All they are saying is that tracking is ok as long as you just ask the end user first.

Here’s Steve Jobs in 2010

https://youtube.com/watch?v=Ij-jlF98SzA

Are they perfect? No. But at least they haven’t changed their stance in 12 years unlike Google et al.

webmobdev
> All they are saying is that tracking is ok as long as you just ask the end user first.

And yet, Apple only started informing users of Apple "personalised ads" only after a French regulator started investigating Apple. More info here - French antitrust complaint alleges Apple allows itself to run personalized ads on iOS without getting user consent - https://9to5mac.com/2021/03/09/french-antitrust-complaint-al... and iOS 15 now prompts users if they want to enable Apple personalized ads, after it was previously on by default - https://9to5mac.com/2021/09/02/apple-personalized-ads-target... ). Yet again proving how we need governments to step up and be more proactive to protect us from corporate abuse and create a fair market.

fragmede
But the scoop; the story here is that Apple has.
smoldesu
People call it a story because it's an obvious lie. The CIA has declassified dozens of documents where they admit they can pull data right off iCloud/iMessage. Chinese citizens run a version of iOS that subjects them to perpetual government surveillance. Macbooks send telemetry back to Apple every time you launch an app. The App Store sells it's own personalized ads. Maybe Apple protects your security, but your privacy is something they don't give a rat's ass about.
cycomanic
The problem with that narrative is that apple does not apply the same rules to themselves. I actually agree with apple tracking should be optional, however why should apple get a free pass?
nemothekid
>The problem with that narrative is that apple does not apply the same rules to themselves

What do you mean? Apple tracking is optional, they straight up ask when you setup your phone.

dialtone
That's for apps to track you, not for apple.
shuckles
Apple does not track your activity across unrelated apps, websites, or the real world. They can offer personalized ads based on your interactions with Apple, which is not tracking, and they allow you to turn off that personalization. What rule are they exempting themselves from?
vineyardmike
> They can offer personalized ads based on your interactions with Apple,

Except apple has repeatedly claimed that everything on your iPhone including 3p apps is owned by apple.

shuckles
Not sure what you’re referring to, and I doubt they’ve said they consider 3rd party app data as fair game for their own advertising targeting without invoking targeting.
vineyardmike
1. Apple has claimed (from the epic trial) that since they owned the App Store, apps were theirs to sell.

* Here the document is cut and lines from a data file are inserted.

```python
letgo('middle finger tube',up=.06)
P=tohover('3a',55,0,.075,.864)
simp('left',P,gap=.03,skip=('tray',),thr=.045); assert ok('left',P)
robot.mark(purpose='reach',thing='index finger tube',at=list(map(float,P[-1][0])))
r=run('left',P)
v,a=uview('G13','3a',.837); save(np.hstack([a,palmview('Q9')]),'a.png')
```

2. Apple has claimed that any use of the iOS APIs is “apple’s data” (eg the Apple Pay system for in-app purchases)

3. Apples privacy policy claims that as long as apple’s data isn’t combined with 3P data, they aren’t “tracking” you.

4. Apple also lets you opt-out of personalized ads not data collection.

Ergo, apple will collect data about you from wherever and use it to target ads.

[1] apples privacy policy

Apple’s advertising platform does not track you, meaning that it does not link user or device data collected from our apps with user or device data collected from third parties for targeted advertising or advertising measurement purposes

dialtone
oh but they do. All of the apps you purchase, stocks you own, news stories you read, location of your phone/mac based on precise geolocation, your name, address, age, gender, oh and this too:

> We may also use local, on-device processing to select which ad to display, using > information stored on your device, such as the apps you frequently open.

But who's counting?

https://www.apple.com/legal/privacy/data/en/apple-advertisin...

shuckles
Your reference or comment doesn’t disprove my point, but with the way you wrote it, it seems like you think it does? When they say unrelated, they mean offered by different providers, not of different purposes.
j245
That’s a pretty loose standard for the word “related”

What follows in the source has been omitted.